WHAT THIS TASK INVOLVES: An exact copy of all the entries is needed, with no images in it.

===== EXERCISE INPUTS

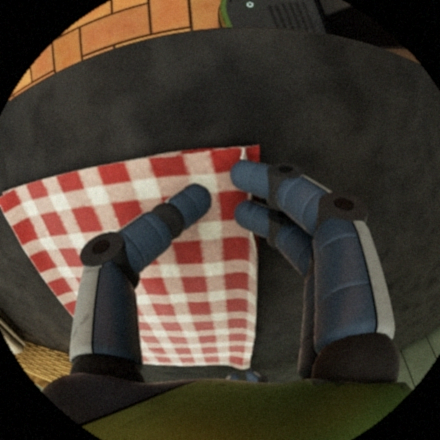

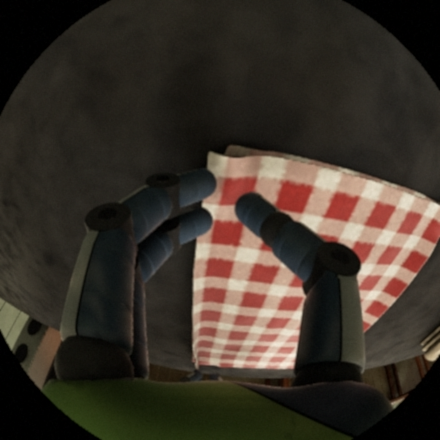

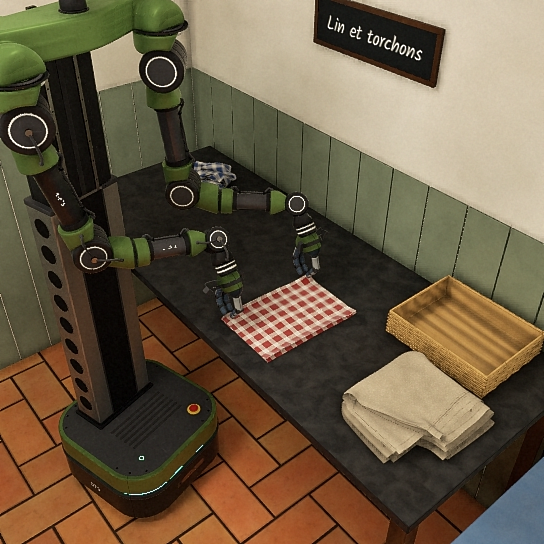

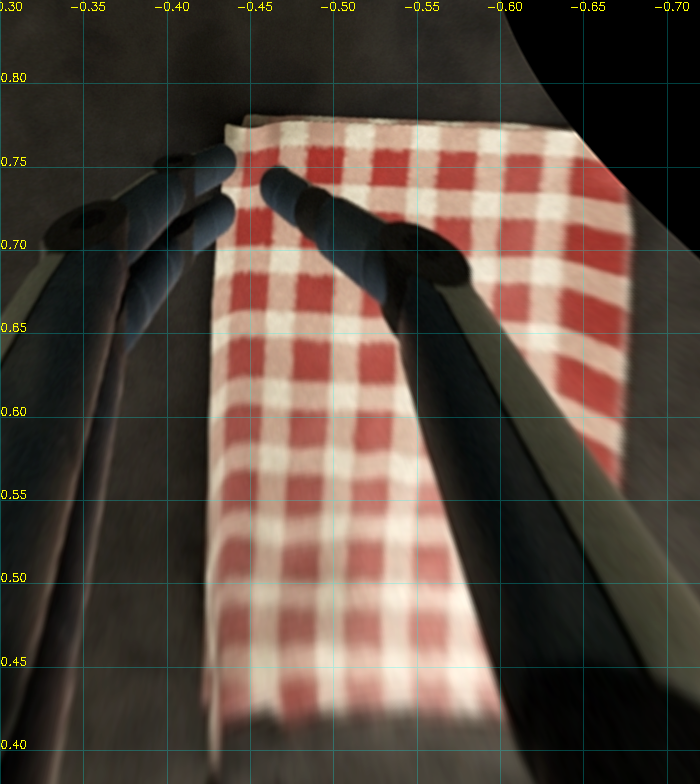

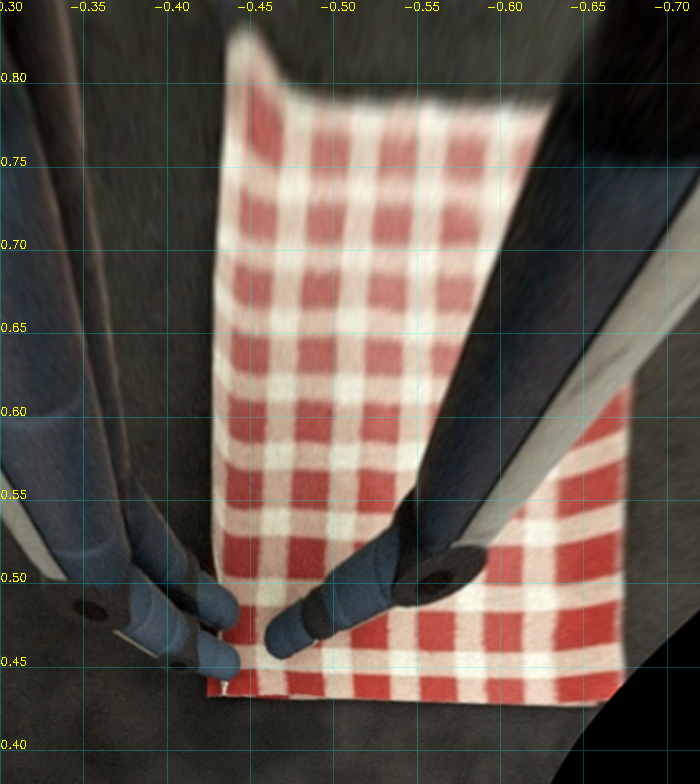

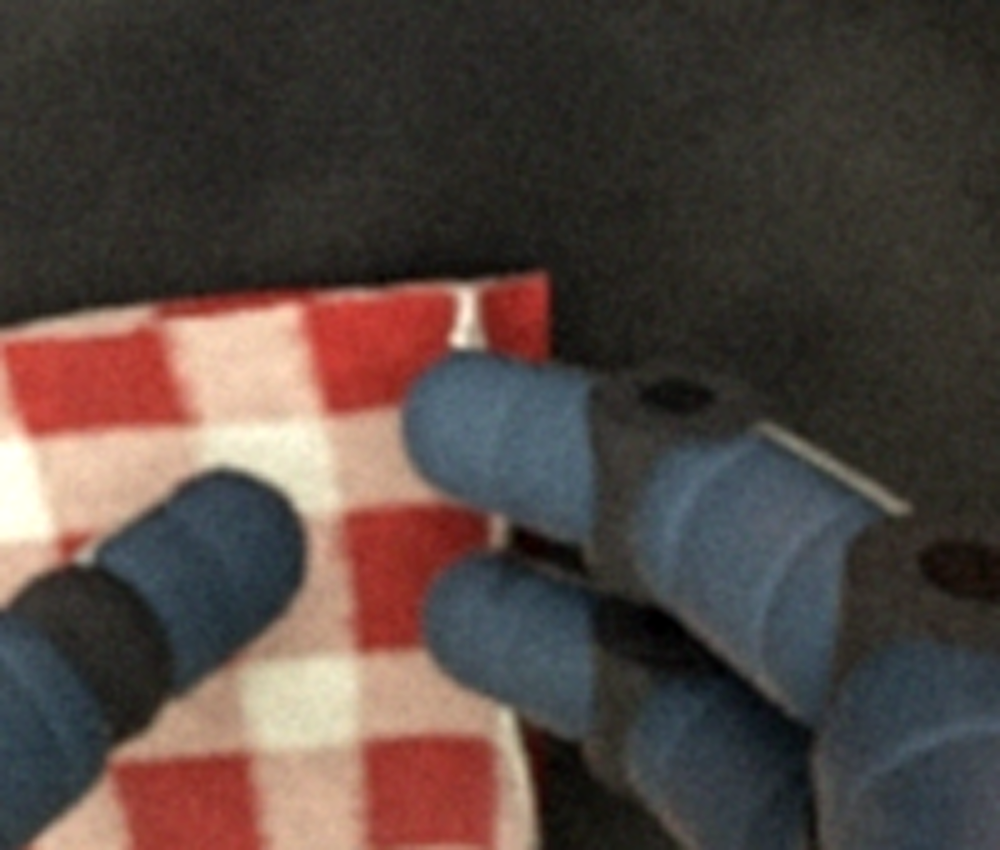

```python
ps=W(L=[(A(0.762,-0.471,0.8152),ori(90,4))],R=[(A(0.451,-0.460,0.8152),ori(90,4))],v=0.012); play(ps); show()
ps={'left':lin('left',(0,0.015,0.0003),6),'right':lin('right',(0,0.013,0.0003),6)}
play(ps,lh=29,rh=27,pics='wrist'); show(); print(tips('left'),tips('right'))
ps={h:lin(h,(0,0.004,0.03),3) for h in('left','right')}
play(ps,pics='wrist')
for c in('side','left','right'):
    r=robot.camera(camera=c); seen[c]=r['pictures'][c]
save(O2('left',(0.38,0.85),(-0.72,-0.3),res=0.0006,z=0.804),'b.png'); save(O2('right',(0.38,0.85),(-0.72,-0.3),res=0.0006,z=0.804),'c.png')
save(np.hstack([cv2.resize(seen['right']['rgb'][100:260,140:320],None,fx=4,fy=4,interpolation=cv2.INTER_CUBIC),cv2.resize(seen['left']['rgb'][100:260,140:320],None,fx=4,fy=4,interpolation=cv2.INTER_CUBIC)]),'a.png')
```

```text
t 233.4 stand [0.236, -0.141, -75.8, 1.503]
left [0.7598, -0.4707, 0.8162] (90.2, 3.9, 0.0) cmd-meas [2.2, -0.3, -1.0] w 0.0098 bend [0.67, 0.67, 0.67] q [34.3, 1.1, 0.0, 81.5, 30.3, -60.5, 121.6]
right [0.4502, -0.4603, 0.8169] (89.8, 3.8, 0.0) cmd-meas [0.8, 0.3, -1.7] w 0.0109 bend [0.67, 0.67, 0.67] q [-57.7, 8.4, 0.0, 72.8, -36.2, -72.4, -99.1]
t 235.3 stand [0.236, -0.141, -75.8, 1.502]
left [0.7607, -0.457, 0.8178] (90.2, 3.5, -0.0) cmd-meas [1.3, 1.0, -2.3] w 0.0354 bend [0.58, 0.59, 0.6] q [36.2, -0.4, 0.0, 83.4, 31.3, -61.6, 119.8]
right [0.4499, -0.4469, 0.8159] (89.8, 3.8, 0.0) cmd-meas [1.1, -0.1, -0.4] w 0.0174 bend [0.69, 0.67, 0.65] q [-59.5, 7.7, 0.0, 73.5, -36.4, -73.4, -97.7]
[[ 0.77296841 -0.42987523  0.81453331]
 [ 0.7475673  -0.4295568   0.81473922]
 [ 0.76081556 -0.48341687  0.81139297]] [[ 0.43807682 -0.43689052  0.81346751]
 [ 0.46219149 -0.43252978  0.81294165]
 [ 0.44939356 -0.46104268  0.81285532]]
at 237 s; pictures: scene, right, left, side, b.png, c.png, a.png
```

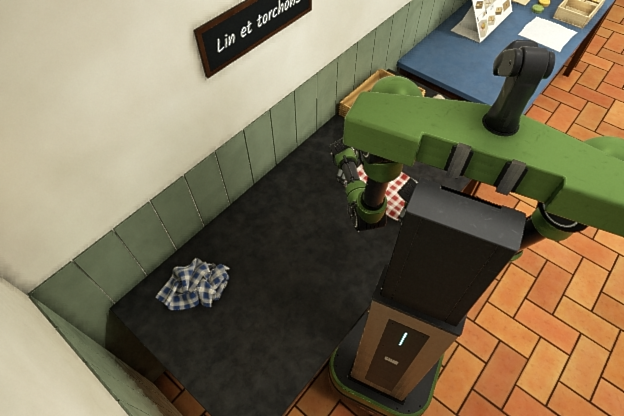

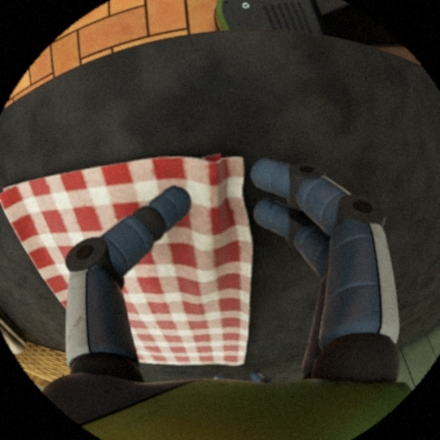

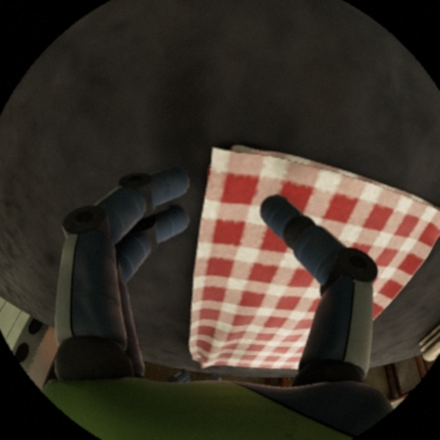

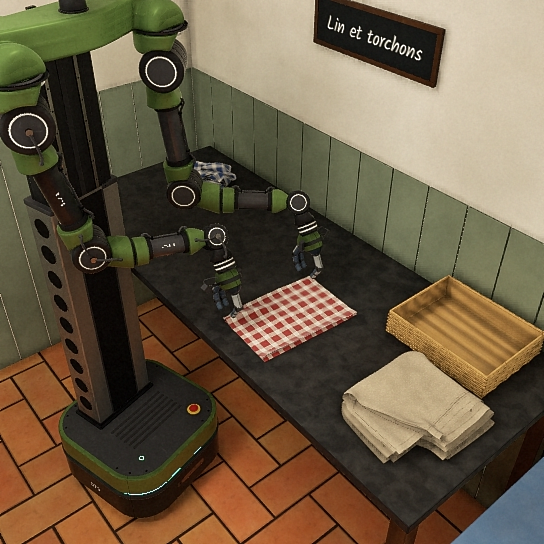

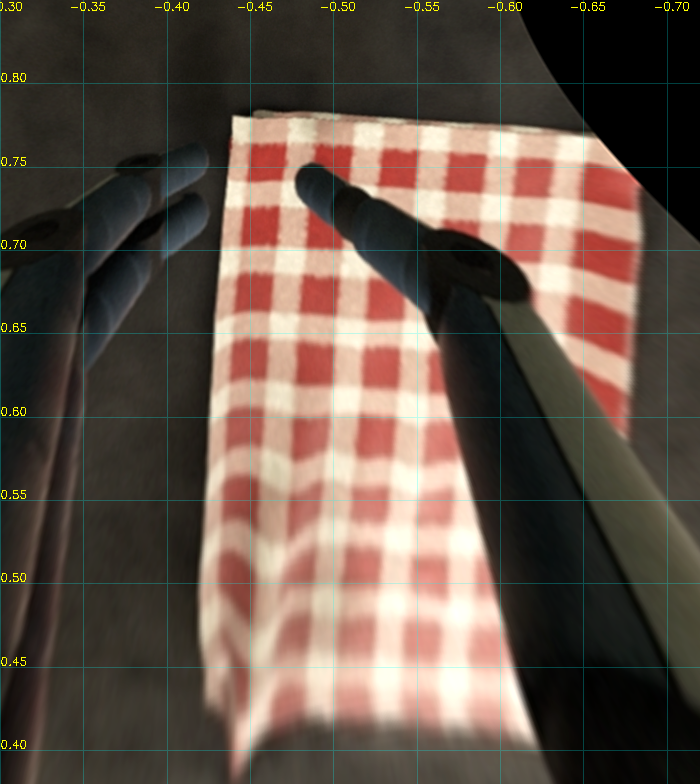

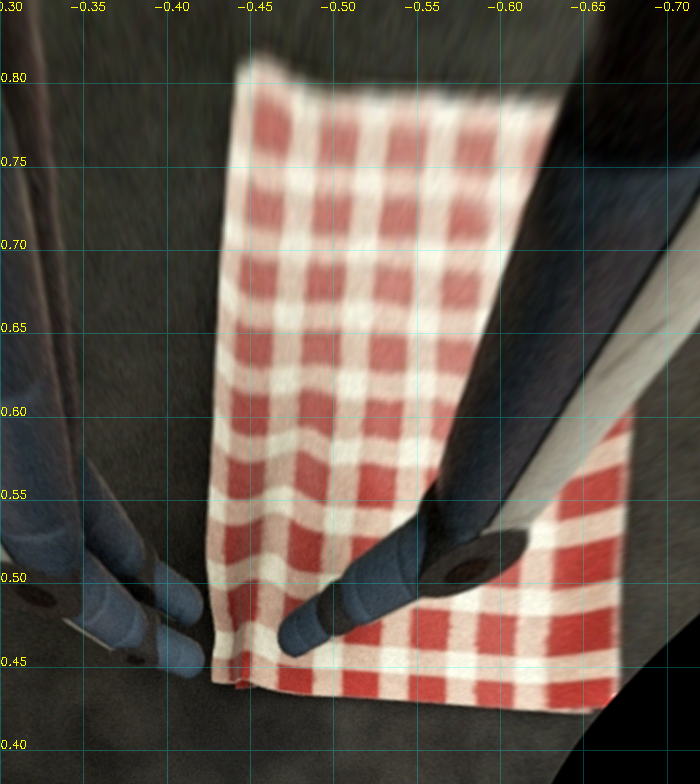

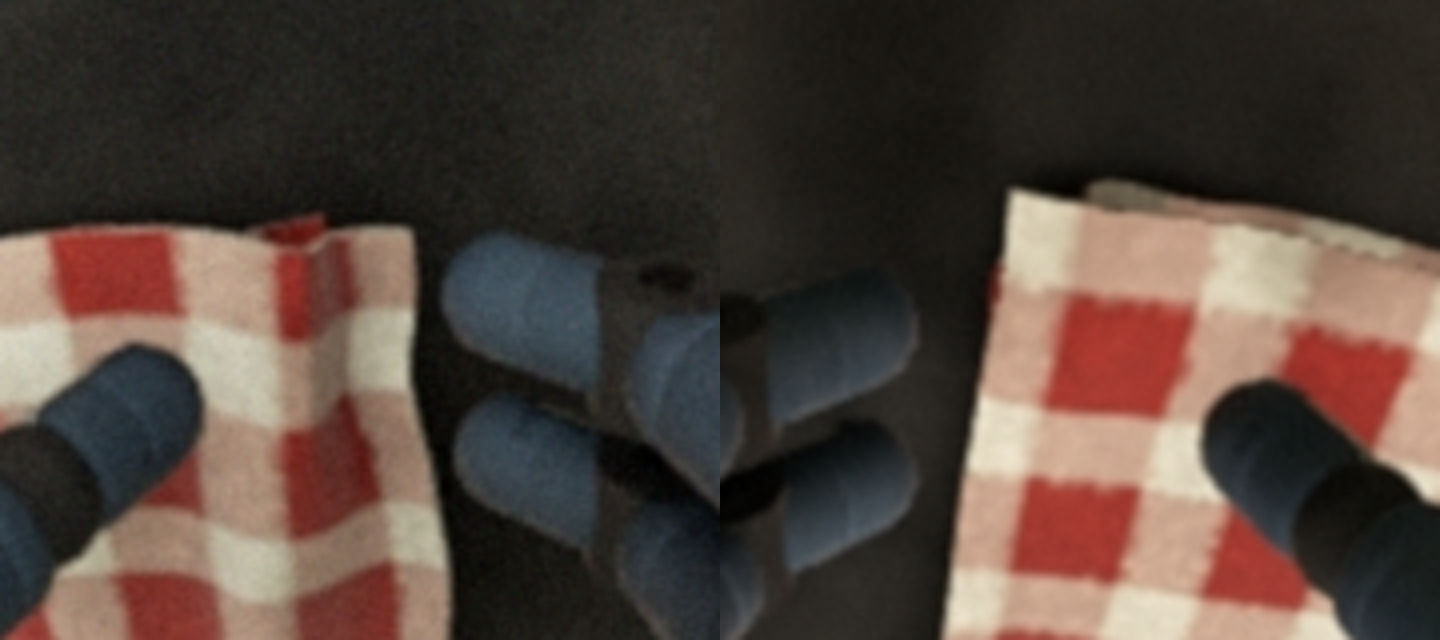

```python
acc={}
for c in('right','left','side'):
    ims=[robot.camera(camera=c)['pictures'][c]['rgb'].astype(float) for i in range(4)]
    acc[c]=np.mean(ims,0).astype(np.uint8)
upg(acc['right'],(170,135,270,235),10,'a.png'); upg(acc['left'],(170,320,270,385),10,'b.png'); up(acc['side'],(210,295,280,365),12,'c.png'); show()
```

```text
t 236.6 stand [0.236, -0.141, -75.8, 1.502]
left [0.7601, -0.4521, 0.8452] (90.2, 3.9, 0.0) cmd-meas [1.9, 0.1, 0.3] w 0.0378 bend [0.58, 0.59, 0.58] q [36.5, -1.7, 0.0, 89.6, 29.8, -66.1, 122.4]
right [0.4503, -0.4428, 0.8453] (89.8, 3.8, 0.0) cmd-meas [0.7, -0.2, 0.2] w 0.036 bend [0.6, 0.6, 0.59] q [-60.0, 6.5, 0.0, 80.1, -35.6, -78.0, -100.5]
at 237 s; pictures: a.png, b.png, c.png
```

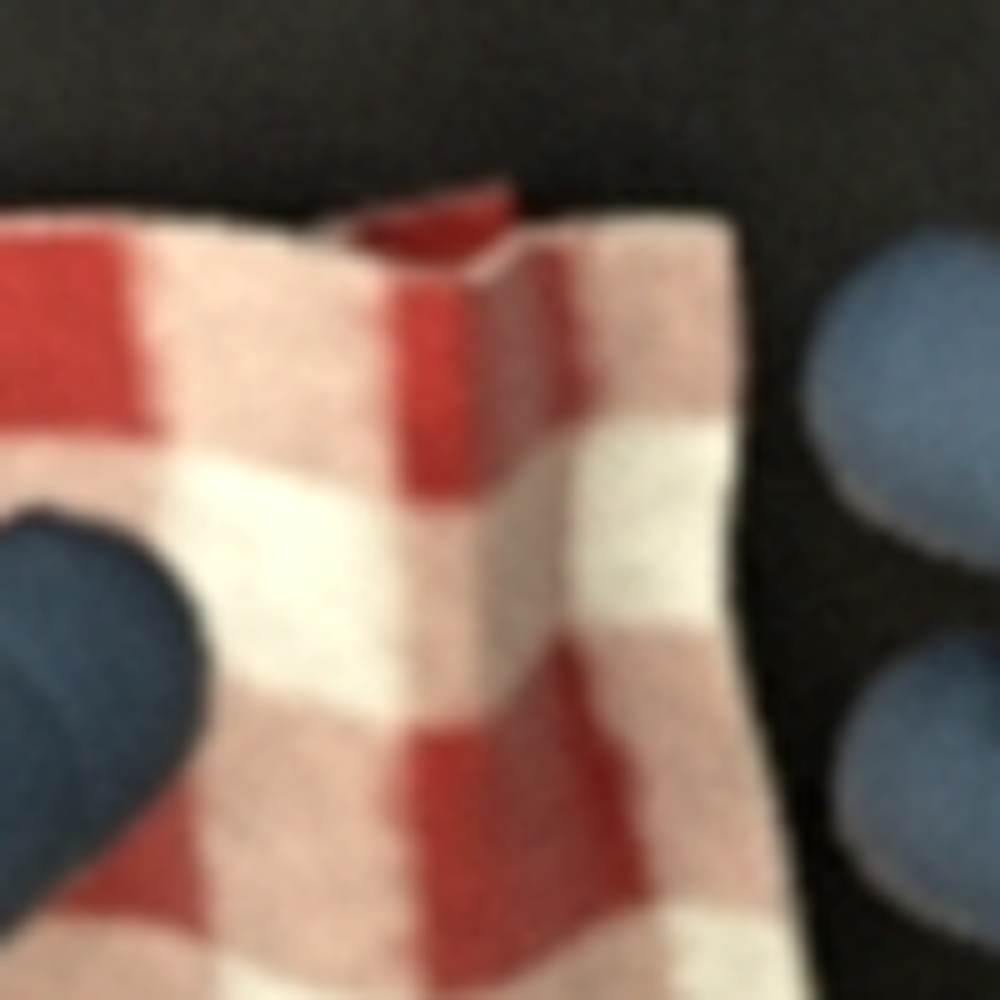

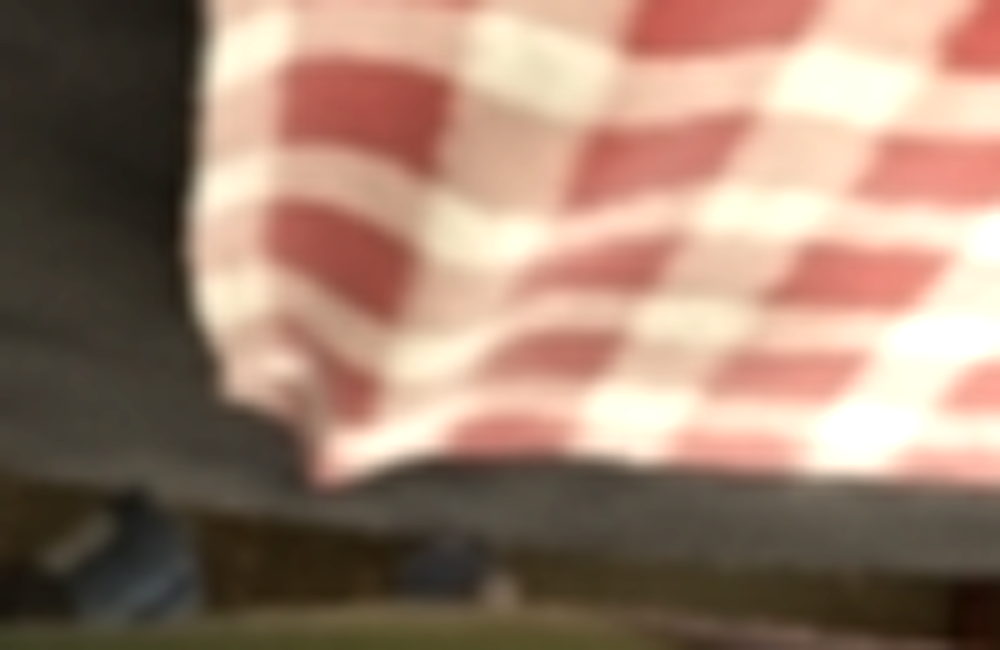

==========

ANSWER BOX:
```python
ps=W(L=[(A(0.762,-0.471,0.8152),ori(90,4))],R=[(A(0.451,-0.460,0.8152),ori(90,4))],v=0.012); play(ps); show()
ps={'left':lin('left',(0,0.015,0.0003),6),'right':lin('right',(0,0.013,0.0003),6)}
play(ps,lh=29,rh=27,pics='wrist'); show(); print(tips('left'),tips('right'))
ps={h:lin(h,(0,0.004,0.03),3) for h in('left','right')}
play(ps,pics='wrist')
for c in('side','left','right'):
    r=robot.camera(camera=c); seen[c]=r['pictures'][c]
save(O2('left',(0.38,0.85),(-0.72,-0.3),res=0.0006,z=0.804),'b.png'); save(O2('right',(0.38,0.85),(-0.72,-0.3),res=0.0006,z=0.804),'c.png')
save(np.hstack([cv2.resize(seen['right']['rgb'][100:260,140:320],None,fx=4,fy=4,interpolation=cv2.INTER_CUBIC),cv2.resize(seen['left']['rgb'][100:260,140:320],None,fx=4,fy=4,interpolation=cv2.INTER_CUBIC)]),'a.png')
```

```text
t 233.4 stand [0.236, -0.141, -75.8, 1.503]
left [0.7598, -0.4707, 0.8162] (90.2, 3.9, 0.0) cmd-meas [2.2, -0.3, -1.0] w 0.0098 bend [0.67, 0.67, 0.67] q [34.3, 1.1, 0.0, 81.5, 30.3, -60.5, 121.6]
right [0.4502, -0.4603, 0.8169] (89.8, 3.8, 0.0) cmd-meas [0.8, 0.3, -1.7] w 0.0109 bend [0.67, 0.67, 0.67] q [-57.7, 8.4, 0.0, 72.8, -36.2, -72.4, -99.1]
t 235.3 stand [0.236, -0.141, -75.8, 1.502]
left [0.7607, -0.457, 0.8178] (90.2, 3.5, -0.0) cmd-meas [1.3, 1.0, -2.3] w 0.0354 bend [0.58, 0.59, 0.6] q [36.2, -0.4, 0.0, 83.4, 31.3, -61.6, 119.8]
right [0.4499, -0.4469, 0.8159] (89.8, 3.8, 0.0) cmd-meas [1.1, -0.1, -0.4] w 0.0174 bend [0.69, 0.67, 0.65] q [-59.5, 7.7, 0.0, 73.5, -36.4, -73.4, -97.7]
[[ 0.77296841 -0.42987523  0.81453331]
 [ 0.7475673  -0.4295568   0.81473922]
 [ 0.76081556 -0.48341687  0.81139297]] [[ 0.43807682 -0.43689052  0.81346751]
 [ 0.46219149 -0.43252978  0.81294165]
 [ 0.44939356 -0.46104268  0.81285532]]
at 237 s; pictures: scene, right, left, side, b.png, c.png, a.png
```








```python
acc={}
for c in('right','left','side'):
    ims=[robot.camera(camera=c)['pictures'][c]['rgb'].astype(float) for i in range(4)]
    acc[c]=np.mean(ims,0).astype(np.uint8)
upg(acc['right'],(170,135,270,235),10,'a.png'); upg(acc['left'],(170,320,270,385),10,'b.png'); up(acc['side'],(210,295,280,365),12,'c.png'); show()
```

```text
t 236.6 stand [0.236, -0.141, -75.8, 1.502]
left [0.7601, -0.4521, 0.8452] (90.2, 3.9, 0.0) cmd-meas [1.9, 0.1, 0.3] w 0.0378 bend [0.58, 0.59, 0.58] q [36.5, -1.7, 0.0, 89.6, 29.8, -66.1, 122.4]
right [0.4503, -0.4428, 0.8453] (89.8, 3.8, 0.0) cmd-meas [0.7, -0.2, 0.2] w 0.036 bend [0.6, 0.6, 0.59] q [-60.0, 6.5, 0.0, 80.1, -35.6, -78.0, -100.5]
at 237 s; pictures: a.png, b.png, c.png
```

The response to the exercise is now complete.